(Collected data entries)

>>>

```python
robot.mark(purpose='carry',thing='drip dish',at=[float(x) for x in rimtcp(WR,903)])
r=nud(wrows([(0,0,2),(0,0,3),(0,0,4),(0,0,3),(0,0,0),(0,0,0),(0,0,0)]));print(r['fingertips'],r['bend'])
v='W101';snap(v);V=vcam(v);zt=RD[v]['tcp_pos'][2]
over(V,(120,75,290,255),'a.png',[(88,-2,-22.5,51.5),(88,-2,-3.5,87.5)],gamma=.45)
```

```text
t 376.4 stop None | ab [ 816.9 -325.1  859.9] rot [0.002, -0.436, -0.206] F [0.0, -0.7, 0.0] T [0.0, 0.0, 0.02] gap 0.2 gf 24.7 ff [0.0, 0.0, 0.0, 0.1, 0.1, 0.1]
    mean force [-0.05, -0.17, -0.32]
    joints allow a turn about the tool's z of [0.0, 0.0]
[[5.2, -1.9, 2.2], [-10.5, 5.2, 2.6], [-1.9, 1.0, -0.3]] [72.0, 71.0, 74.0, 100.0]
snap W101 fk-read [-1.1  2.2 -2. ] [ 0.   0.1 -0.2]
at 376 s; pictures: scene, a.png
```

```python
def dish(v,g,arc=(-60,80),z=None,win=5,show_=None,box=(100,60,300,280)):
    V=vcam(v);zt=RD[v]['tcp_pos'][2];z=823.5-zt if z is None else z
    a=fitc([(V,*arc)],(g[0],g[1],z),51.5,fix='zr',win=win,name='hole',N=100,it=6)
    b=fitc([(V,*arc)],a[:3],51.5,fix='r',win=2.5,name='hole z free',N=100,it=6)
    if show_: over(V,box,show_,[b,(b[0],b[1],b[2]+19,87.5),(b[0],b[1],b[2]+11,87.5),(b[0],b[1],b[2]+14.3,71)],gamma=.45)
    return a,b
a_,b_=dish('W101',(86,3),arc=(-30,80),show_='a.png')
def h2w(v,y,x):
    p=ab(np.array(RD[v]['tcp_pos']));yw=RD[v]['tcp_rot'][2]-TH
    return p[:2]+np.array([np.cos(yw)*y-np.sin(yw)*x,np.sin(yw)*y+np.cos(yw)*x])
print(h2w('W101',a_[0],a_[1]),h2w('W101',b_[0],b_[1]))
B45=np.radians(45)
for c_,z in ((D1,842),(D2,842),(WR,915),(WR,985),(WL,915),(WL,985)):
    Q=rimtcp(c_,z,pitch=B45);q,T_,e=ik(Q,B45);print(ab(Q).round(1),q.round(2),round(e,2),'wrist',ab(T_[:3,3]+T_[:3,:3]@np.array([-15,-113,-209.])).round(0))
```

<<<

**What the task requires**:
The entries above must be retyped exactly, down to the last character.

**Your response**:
```python
robot.mark(purpose='carry',thing='drip dish',at=[float(x) for x in rimtcp(WR,903)])
r=nud(wrows([(0,0,2),(0,0,3),(0,0,4),(0,0,3),(0,0,0),(0,0,0),(0,0,0)]));print(r['fingertips'],r['bend'])
v='W101';snap(v);V=vcam(v);zt=RD[v]['tcp_pos'][2]
over(V,(120,75,290,255),'a.png',[(88,-2,-22.5,51.5),(88,-2,-3.5,87.5)],gamma=.45)
```

```text
t 376.4 stop None | ab [ 816.9 -325.1  859.9] rot [0.002, -0.436, -0.206] F [0.0, -0.7, 0.0] T [0.0, 0.0, 0.02] gap 0.2 gf 24.7 ff [0.0, 0.0, 0.0, 0.1, 0.1, 0.1]
    mean force [-0.05, -0.17, -0.32]
    joints allow a turn about the tool's z of [0.0, 0.0]
[[5.2, -1.9, 2.2], [-10.5, 5.2, 2.6], [-1.9, 1.0, -0.3]] [72.0, 71.0, 74.0, 100.0]
snap W101 fk-read [-1.1  2.2 -2. ] [ 0.   0.1 -0.2]
at 376 s; pictures: scene, a.png
```

```python
def dish(v,g,arc=(-60,80),z=None,win=5,show_=None,box=(100,60,300,280)):
    V=vcam(v);zt=RD[v]['tcp_pos'][2];z=823.5-zt if z is None else z
    a=fitc([(V,*arc)],(g[0],g[1],z),51.5,fix='zr',win=win,name='hole',N=100,it=6)
    b=fitc([(V,*arc)],a[:3],51.5,fix='r',win=2.5,name='hole z free',N=100,it=6)
    if show_: over(V,box,show_,[b,(b[0],b[1],b[2]+19,87.5),(b[0],b[1],b[2]+11,87.5),(b[0],b[1],b[2]+14.3,71)],gamma=.45)
    return a,b
a_,b_=dish('W101',(86,3),arc=(-30,80),show_='a.png')
def h2w(v,y,x):
    p=ab(np.array(RD[v]['tcp_pos']));yw=RD[v]['tcp_rot'][2]-TH
    return p[:2]+np.array([np.cos(yw)*y-np.sin(yw)*x,np.sin(yw)*y+np.cos(yw)*x])
print(h2w('W101',a_[0],a_[1]),h2w('W101',b_[0],b_[1]))
B45=np.radians(45)
for c_,z in ((D1,842),(D2,842),(WR,915),(WR,985),(WL,915),(WL,985)):
    Q=rimtcp(c_,z,pitch=B45);q,T_,e=ik(Q,B45);print(ab(Q).round(1),q.round(2),round(e,2),'wrist',ab(T_[:3,3]+T_[:3,:3]@np.array([-15,-113,-209.])).round(0))
```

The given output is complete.